And he was in the rolling storm clouds which overwhelmed our tiny group gathered feebly around the tiny spray of colorful flowers shooting out of the ground, marking the passing of a real life super hero and friend.


February 13, 2000.
The Being Alive Memorial.
[An email to the TLS list with responses by Gail.]
The memorial for Dick Remley, held at a private home in the Los Feliz area was wonderful. It was populated with people from his support groups who told wonderful stories about how he would sit with each one for hours and hours and how, when one of them would bring a new theory about HIV to a group, it was Dick who had the job of doing all the research to investigate the theories.
"...more than one couple came up to me and said' it's because of you and dick that we're together.  because of the two of you, he convinced us to follow our hearts and just go with it".
Gail wrote a BEAUTIFUL article about him for Being Alive newsletter which Wendy who works with high school kids read. I spoke a little but got totally choked up and began crying -- again.
you did fine, and why do you think i had wendy read the article?  i couldn't have gotten past the first two words.
Can I just say now that I am officially tired of bawling?
yes,  and so am i. everytime someone asked me today "how are you" my reply was "that's not an allowed question today". i would never have believed there were this many tears available to shed.
My stomach hurts from all this. Michael (sweet Michael Sugar) drove me and we talked about how we are ready to "move on." I think all of us are. Not that I want to forget, of course. But as Lori implied in her email, Dickie would want us to get over ourselves and get on with life. One of the Being Alive guys said Dickie was known for his great sense of humor and sense of survival.
my entire psyche hurts from this.  and i know this is most likely not going to be a popular opinion, but i was hoping this weekend would bring some kind of closure for me, and to a degree, it has.  we buried him, we mourned and celebrated him (those of us who could be here).... i don't know if i can handle "wait until march and we'll have yet *another* memorial."  if it happens, i'll be there of course, but.... *this* was the weekend i needed.

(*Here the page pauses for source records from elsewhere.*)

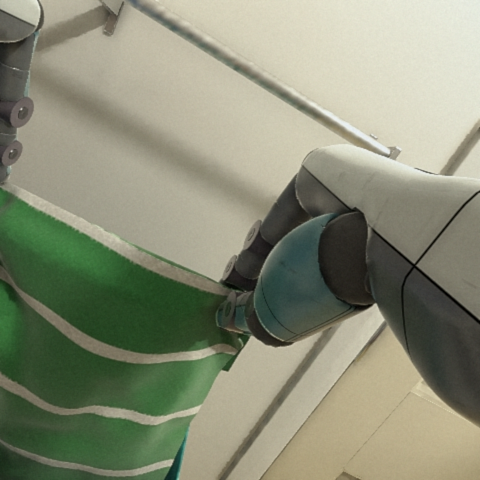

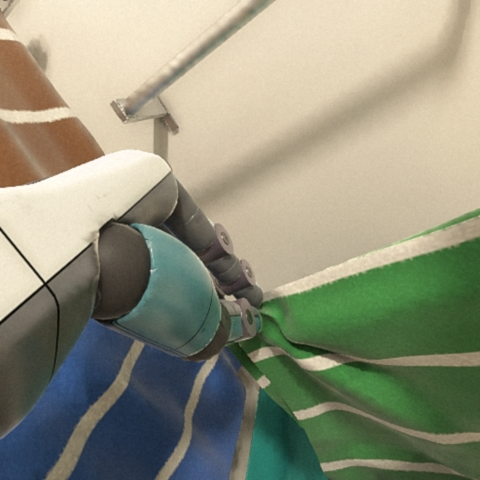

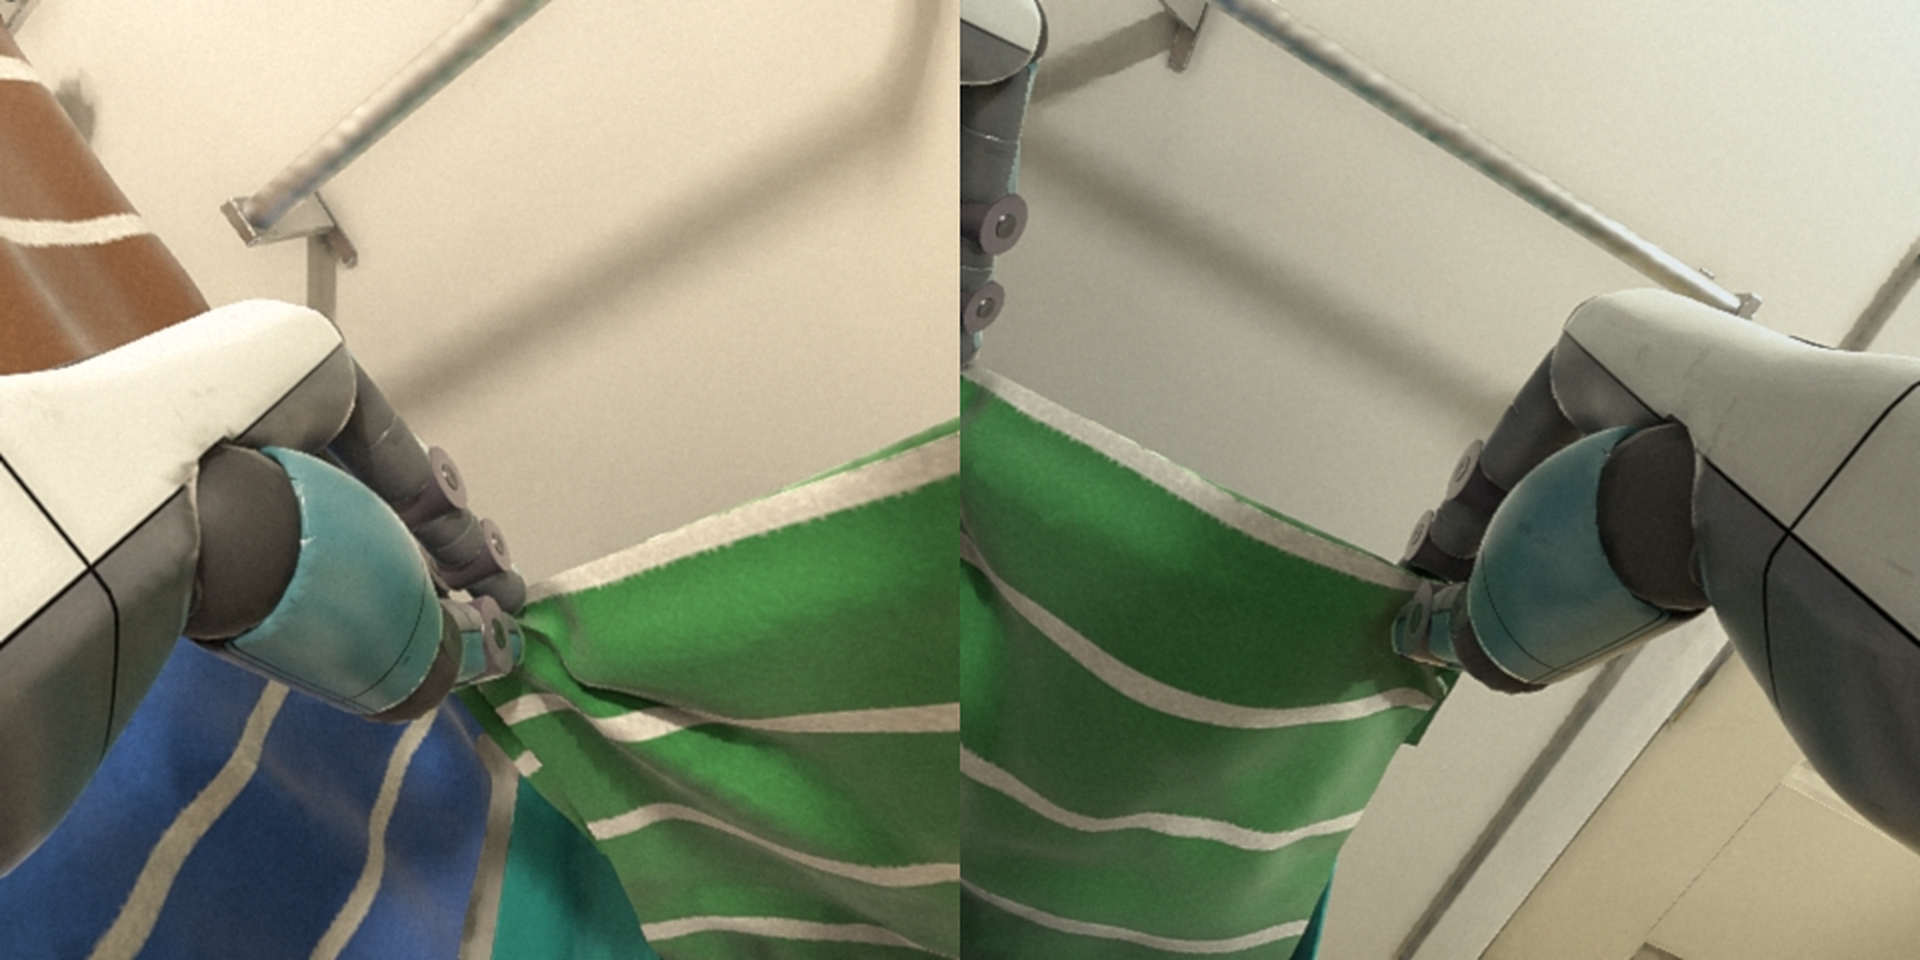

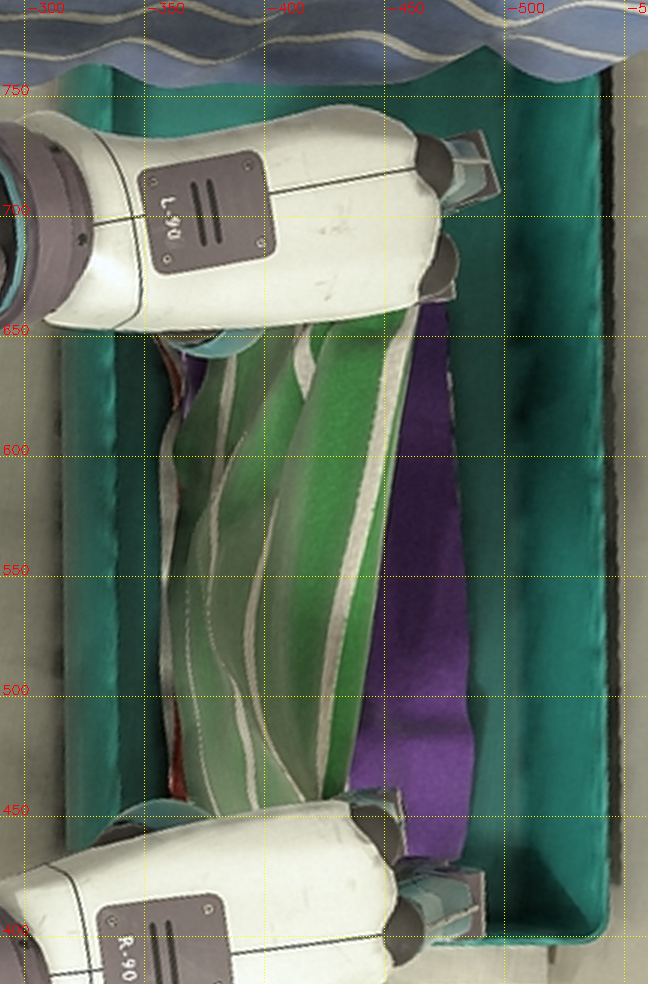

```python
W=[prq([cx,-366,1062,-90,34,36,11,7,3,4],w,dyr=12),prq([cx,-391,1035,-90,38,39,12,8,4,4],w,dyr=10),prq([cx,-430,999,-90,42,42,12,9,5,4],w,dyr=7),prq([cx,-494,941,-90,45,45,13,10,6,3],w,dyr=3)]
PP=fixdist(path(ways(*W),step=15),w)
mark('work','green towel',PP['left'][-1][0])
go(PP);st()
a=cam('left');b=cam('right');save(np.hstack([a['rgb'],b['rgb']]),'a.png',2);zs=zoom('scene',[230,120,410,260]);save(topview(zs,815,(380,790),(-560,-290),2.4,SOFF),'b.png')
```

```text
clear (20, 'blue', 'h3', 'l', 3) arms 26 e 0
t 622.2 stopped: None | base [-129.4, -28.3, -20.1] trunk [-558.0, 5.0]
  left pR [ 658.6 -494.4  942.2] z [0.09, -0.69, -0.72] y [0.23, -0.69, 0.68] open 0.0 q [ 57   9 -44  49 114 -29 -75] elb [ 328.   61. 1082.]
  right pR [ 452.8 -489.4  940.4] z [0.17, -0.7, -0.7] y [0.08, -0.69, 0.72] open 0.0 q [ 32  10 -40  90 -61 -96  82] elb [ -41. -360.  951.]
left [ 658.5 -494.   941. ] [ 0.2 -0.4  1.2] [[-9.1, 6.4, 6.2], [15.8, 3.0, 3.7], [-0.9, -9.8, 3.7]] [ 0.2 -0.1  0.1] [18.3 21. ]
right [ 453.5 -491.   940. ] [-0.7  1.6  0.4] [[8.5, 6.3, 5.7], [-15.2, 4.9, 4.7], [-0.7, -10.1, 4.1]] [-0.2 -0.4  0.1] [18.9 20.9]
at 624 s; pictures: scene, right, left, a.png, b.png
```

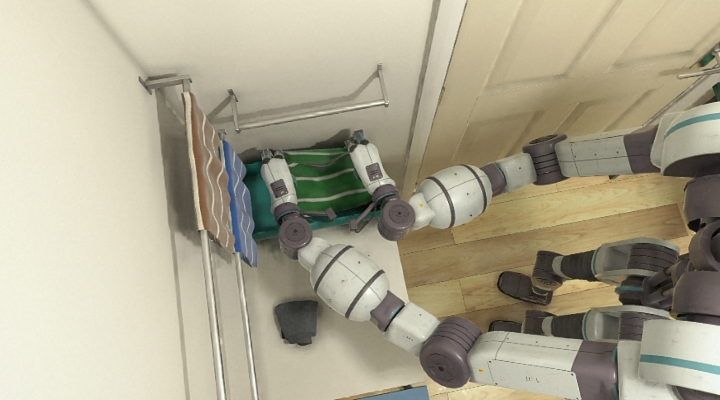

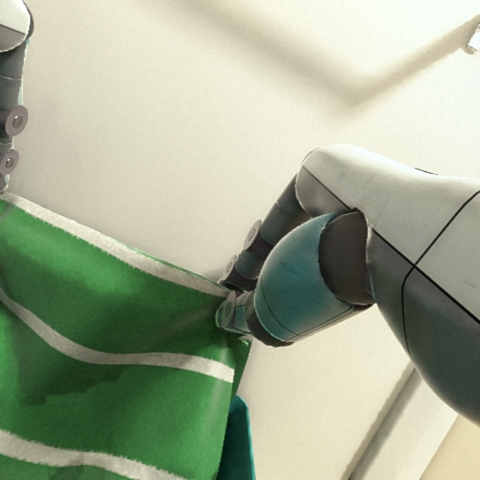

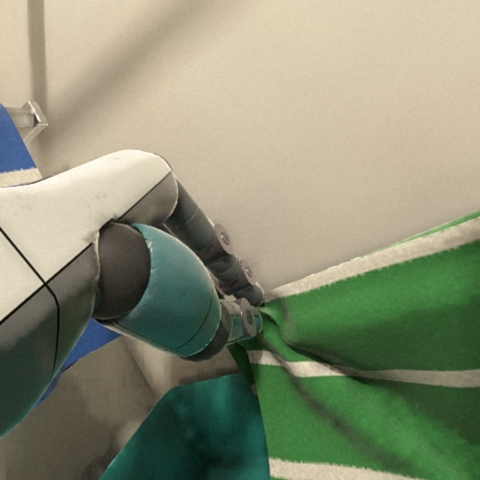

i personally think at this point it woud be better if each of us took that energy, that plane fare - whatever, and do something in his name, wherever you happen to be.  just my $.02, but dragging this on for yet another 3 or so weeks
isn't what i think he'd want nor what we need.  i *know* it's not what i need. i'm not done mourning,
but i'm done with circling the wagons.  he would *want* us to move on - not forget - and not stop fighting (speaking of which i think i have about six new jobs at BA - oy!) , but move on and get  past the grief. i know *i* need to.

After everyone told their stories, we all went out back where the skies were cloudy and the rain was falling in a cold mist. Then we each released a pink balloon. It was kind of cleansing to watch them all drift up into the sky and out of sight.
and I want to add a little to the burial itself,  particularly the finish.

jimmy and steve had begun walking away down the street, bob & I were picking up the ribbons from the flowers when *wh00sh* - all the chairs were knocked forward, lying on the grass.  steve's interpretation was a little different from mine & bob's.

since we had coordinated the whole thing, we just started to laugh and said "okay, either we *totally* fucked something up that he's *really* not happy about and he's letting us know, or this is his grand finale, telling us to go home now. but it made us
laugh, and that was a perfect ending to a rough day.

thanks dickie.

February 14-15, 2000.
Just An Announcement.
I made an executive decision yesterday on the TLS list. We HAD planned on having a TLS memorial for Dickie sometime in early March but it is now cancelled.

I'm doing this in response to Gail's plea that this whole mourning process is tearing her apart. She's ready to put the whole thing behind her and get on with life. I was feeling it, too. And so were many others.

We loved our Dickie and we have some really cool things in mind to extend his legacy of helping others -- AND we're going to create an online memorial page for him. So we're not letting him go quietly into that good night but we are letting him go just as we know he would want us to.

Today I felt like the weight of the world lifted on my shoulders and Gail felt it too. At some point in at a future production of TLS, we will carve out a little time to ourselves to have a little remembrance, but it's time to move on. Time to live again.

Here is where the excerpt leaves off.